Esto fue lo que me contestó:
 
Diana,
Gracias otra vez por la oportunidad que me has dado ayer. Era un encuentro conmovedor y muy emocionante. Hablemos de muchas cosas pero tambien muchas preguntas quedaron sin respuesta, pero nose puede incluir tantos siglos de la historia de conviviencia, a veces dificil, en un encuentro de dos horas y supongo que mucha gente se quedo insatisfecha, como yo.
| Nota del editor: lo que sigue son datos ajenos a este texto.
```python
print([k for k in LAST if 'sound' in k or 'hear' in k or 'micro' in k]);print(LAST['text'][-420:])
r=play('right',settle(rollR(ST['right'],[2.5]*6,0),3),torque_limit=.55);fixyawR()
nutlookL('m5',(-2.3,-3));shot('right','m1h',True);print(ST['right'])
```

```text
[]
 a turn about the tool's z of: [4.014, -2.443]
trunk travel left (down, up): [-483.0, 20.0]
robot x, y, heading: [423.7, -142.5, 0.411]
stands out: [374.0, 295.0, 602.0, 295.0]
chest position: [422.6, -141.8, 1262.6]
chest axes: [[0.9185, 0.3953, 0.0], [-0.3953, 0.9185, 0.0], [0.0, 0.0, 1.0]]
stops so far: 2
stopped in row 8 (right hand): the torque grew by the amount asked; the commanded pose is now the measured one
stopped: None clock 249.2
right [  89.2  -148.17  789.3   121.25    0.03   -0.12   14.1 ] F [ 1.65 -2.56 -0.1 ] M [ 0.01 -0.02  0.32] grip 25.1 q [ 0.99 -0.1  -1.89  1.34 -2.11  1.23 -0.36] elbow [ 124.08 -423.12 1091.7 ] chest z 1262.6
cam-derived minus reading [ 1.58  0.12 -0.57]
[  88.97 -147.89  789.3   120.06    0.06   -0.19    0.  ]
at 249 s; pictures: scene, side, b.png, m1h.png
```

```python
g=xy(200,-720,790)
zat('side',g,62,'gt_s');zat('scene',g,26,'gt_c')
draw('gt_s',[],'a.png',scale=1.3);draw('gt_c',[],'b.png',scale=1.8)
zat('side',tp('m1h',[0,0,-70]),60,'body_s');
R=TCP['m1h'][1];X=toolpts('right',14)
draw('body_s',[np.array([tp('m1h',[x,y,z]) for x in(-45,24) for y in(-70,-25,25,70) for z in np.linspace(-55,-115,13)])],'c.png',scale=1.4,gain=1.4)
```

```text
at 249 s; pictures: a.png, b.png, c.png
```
Tu carta tambien me muestra que hay que seguir hablando para empezar de entender a otra parte. Como los polacos tienen que entender los judios y su dolor asi mismo los judios tienen que hacer esfuerzo de entender a los polacos. Como escribiste compartimos muchos anos en la misma casa, polacos como duenos y judios como invitados al principio, que con tiempo se convirtieron en coinquilinos. La confiviencia no era un camino de rosas pero funcionaba y Polonia se convirtio en un centro mas grande de Europa de la cultura judia. Un dia vino el intruso que mato a los coinquilinos y a los duenos les quito la casa. Despues Polonia y el mundo nunca sera lo mismo. 
 
Para todos fue evidente que tienen que haber más de estos encuentros que por un lado nos ayuden a comprender y que ayuden a los polacos a hacerse cargo, a hacer el trabajo que aún tienen pendiente y que tal vez les sea imprescindible para formar parte de la Unión Europea.